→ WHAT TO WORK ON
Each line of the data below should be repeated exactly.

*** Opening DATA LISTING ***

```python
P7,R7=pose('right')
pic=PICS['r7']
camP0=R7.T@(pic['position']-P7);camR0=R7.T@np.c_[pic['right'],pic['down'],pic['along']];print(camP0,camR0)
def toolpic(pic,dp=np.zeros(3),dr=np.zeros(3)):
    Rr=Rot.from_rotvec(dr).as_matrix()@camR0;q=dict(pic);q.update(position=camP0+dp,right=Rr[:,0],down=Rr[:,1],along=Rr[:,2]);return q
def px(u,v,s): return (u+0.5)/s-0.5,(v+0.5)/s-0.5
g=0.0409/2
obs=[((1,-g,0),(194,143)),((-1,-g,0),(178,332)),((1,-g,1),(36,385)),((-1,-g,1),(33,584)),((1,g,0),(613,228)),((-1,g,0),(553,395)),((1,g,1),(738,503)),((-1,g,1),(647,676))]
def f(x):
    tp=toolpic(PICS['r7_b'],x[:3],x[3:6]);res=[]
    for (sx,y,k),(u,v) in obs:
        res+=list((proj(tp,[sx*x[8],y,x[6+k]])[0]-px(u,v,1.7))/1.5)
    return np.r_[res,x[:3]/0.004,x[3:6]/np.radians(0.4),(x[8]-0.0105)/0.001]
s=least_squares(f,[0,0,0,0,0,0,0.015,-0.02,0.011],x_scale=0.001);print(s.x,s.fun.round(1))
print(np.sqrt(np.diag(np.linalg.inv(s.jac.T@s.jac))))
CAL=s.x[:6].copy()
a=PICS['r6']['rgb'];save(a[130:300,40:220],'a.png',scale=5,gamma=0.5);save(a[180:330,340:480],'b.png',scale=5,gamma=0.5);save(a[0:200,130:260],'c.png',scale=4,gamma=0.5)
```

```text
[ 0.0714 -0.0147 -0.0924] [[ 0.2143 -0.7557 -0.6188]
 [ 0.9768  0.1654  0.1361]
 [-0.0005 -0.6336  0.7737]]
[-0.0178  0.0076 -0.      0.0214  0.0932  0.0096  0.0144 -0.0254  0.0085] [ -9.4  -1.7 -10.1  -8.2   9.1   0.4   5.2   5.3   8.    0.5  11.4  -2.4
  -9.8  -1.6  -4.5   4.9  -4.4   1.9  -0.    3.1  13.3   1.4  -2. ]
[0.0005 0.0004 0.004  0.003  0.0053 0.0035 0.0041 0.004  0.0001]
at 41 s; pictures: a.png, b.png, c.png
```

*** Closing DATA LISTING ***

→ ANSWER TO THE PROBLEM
```python
P7,R7=pose('right')
pic=PICS['r7']
camP0=R7.T@(pic['position']-P7);camR0=R7.T@np.c_[pic['right'],pic['down'],pic['along']];print(camP0,camR0)
def toolpic(pic,dp=np.zeros(3),dr=np.zeros(3)):
    Rr=Rot.from_rotvec(dr).as_matrix()@camR0;q=dict(pic);q.update(position=camP0+dp,right=Rr[:,0],down=Rr[:,1],along=Rr[:,2]);return q
def px(u,v,s): return (u+0.5)/s-0.5,(v+0.5)/s-0.5
g=0.0409/2
obs=[((1,-g,0),(194,143)),((-1,-g,0),(178,332)),((1,-g,1),(36,385)),((-1,-g,1),(33,584)),((1,g,0),(613,228)),((-1,g,0),(553,395)),((1,g,1),(738,503)),((-1,g,1),(647,676))]
def f(x):
    tp=toolpic(PICS['r7_b'],x[:3],x[3:6]);res=[]
    for (sx,y,k),(u,v) in obs:
        res+=list((proj(tp,[sx*x[8],y,x[6+k]])[0]-px(u,v,1.7))/1.5)
    return np.r_[res,x[:3]/0.004,x[3:6]/np.radians(0.4),(x[8]-0.0105)/0.001]
s=least_squares(f,[0,0,0,0,0,0,0.015,-0.02,0.011],x_scale=0.001);print(s.x,s.fun.round(1))
print(np.sqrt(np.diag(np.linalg.inv(s.jac.T@s.jac))))
CAL=s.x[:6].copy()
a=PICS['r6']['rgb'];save(a[130:300,40:220],'a.png',scale=5,gamma=0.5);save(a[180:330,340:480],'b.png',scale=5,gamma=0.5);save(a[0:200,130:260],'c.png',scale=4,gamma=0.5)
```

```text
[ 0.0714 -0.0147 -0.0924] [[ 0.2143 -0.7557 -0.6188]
 [ 0.9768  0.1654  0.1361]
 [-0.0005 -0.6336  0.7737]]
[-0.0178  0.0076 -0.      0.0214  0.0932  0.0096  0.0144 -0.0254  0.0085] [ -9.4  -1.7 -10.1  -8.2   9.1   0.4   5.2   5.3   8.    0.5  11.4  -2.4
  -9.8  -1.6  -4.5   4.9  -4.4   1.9  -0.    3.1  13.3   1.4  -2. ]
[0.0005 0.0004 0.004  0.003  0.0053 0.0035 0.0041 0.004  0.0001]
at 41 s; pictures: a.png, b.png, c.png
```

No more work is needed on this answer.